Keputusan untuk tetap melarang napi korupsi mencalonkan diri sebagai anggota legislatif diputuskan dalam rapat pleno KPU, Selasa (22/5) malam.  Rapat pleno diadakan segera setelah pada siang hingga petang harinya, KPU mengikuti rapat konsultasi draf peraturan KPU (PKPU) tentang Pencalonan Anggota Legislatif bersama Komisi II DPR, pemerintah, dan Badan Pengawas Pemilu (Bawaslu).  Dalam kesimpulan rapat itu, Komisi II DPR, pemerintah, dan Bawaslu menyatakan tidak setuju dengan rencana KPU karena menilai hal itu bertentangan dengan Undang-Undang Pemilu.

Ketua KPU Arief Budiman, di Kompleks Parlemen, Senayan, Jakarta, kemarin mengatakan, KPU memutuskan tetap melarang mantan narapidana korupsi dalam PKPU karena menganggap korupsi harus diselesaikan bersama-sama. KPU mempelajari berbagai regulasi pemilu serta pemilihan kepala daerah dan menemukan ruang kosong pengaturan.

Arief mencontohkan, dalam pengaturan syarat pasangan calon presiden dan wakil presiden di UU Pemilu disebutkan calon tidak terlibat pidana korupsi. Namun, syarat pencalonan anggota legislatif dalam UU Pemilu belum mencantumkan soal tidak terlibat pidana korupsi, padahal dalam pemilu, hal-hal yang bersifat prinsip berlaku sama.

”Kenapa (pelarangan) diatur di PKPU? Sebab, KPU berpeluang membuat regulasi di PKPU. Tidak ada peluang mengatur di tempat lain,” kata Arief.

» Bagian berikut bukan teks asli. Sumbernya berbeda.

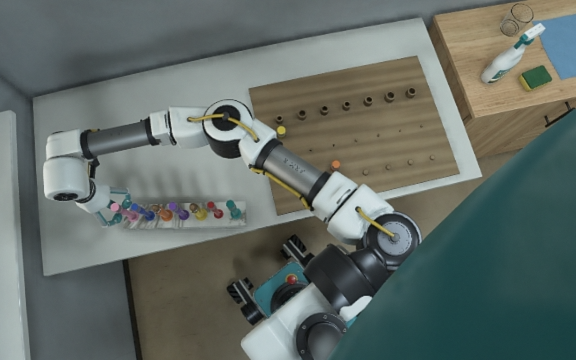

Komisioner KPU Pramono Ubaid Tanthowi menambahkan, KPU mempertahankan pelarangan mantan narapidana korupsi karena salah satu aspirasi utama reformasi adalah memberantas korupsi, kolusi, dan nepotisme (KKN). Upaya itu harus dimulai dari perekrutan calon anggota legislatif.

Didukung masyarakat

Pada saat bersamaan, KPU juga akan menggandeng KPK untuk mengimbau parpol agar tidak mencalonkan mantan narapidana perkara korupsi.
”Kami ingin meminta KPK juga ikut mendorong parpol tidak mencalonkan mantan napi korup,” kata Pramono.

Langkah KPU ini didukung Koalisi Masyarakat Sipil untuk Pemilu Bersih, yang terdiri dari Indonesia Corruption Watch (ICW), Perkumpulan untuk Pemilu dan Demokrasi (Perludem), Konstitusi dan Demokrasi (KoDe) Inisiatif, Pusat Studi Konstitusi (Pusako) Universitas Andalas, dan Komite Pemantau Legislatif. Dalam pernyataan sikap bersama, mereka mendorong KPU tetap memasukkan larangan mantan narapidana korupsi dalam PKPU Pencalonan Anggota Legislatif.

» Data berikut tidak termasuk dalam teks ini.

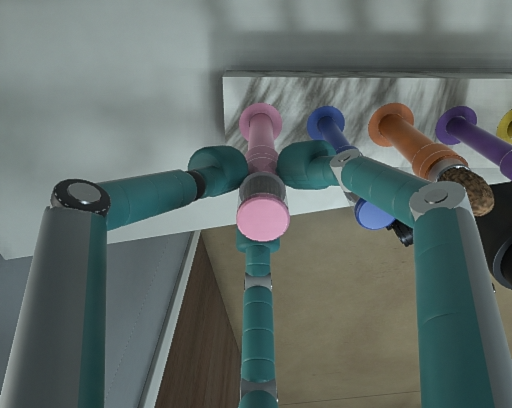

Sementara itu, Ketua Komisi II DPR Zainudin Amali mengatakan, jika KPU memutuskan membuat aturan di luar UU Pemilu, pasti akan ada yang menggugat. Dia mempersilakan jika KPU memilih sikap berbeda dengan hasil kesimpulan rapat.

”Kami semua antikorupsi, tetapi tidak mau melanggar undang-undang. Tidak boleh juga karena antikorupsi, hal yang tidak diatur dalam undang-undang mau dibuat. Kemarin, kami tawarkan PKPU tetap sama dengan undang-undang, kemudian KPU membuat surat imbauan atau edaran kepada parpol. Itu tawaran bijak,” kata Amali.

Mengundurkan diri

Masih berkaitan dengan pencalonan anggota legislatif, syarat aparatur sipil negara (ASN), TNI/Polri, pegawai badan usaha milik negara (BUMN), badan usaha milik daerah (BUMD), atau pengelola badan lain yang anggarannya dari keuangan negara menjadi calon anggota legislatif diperketat.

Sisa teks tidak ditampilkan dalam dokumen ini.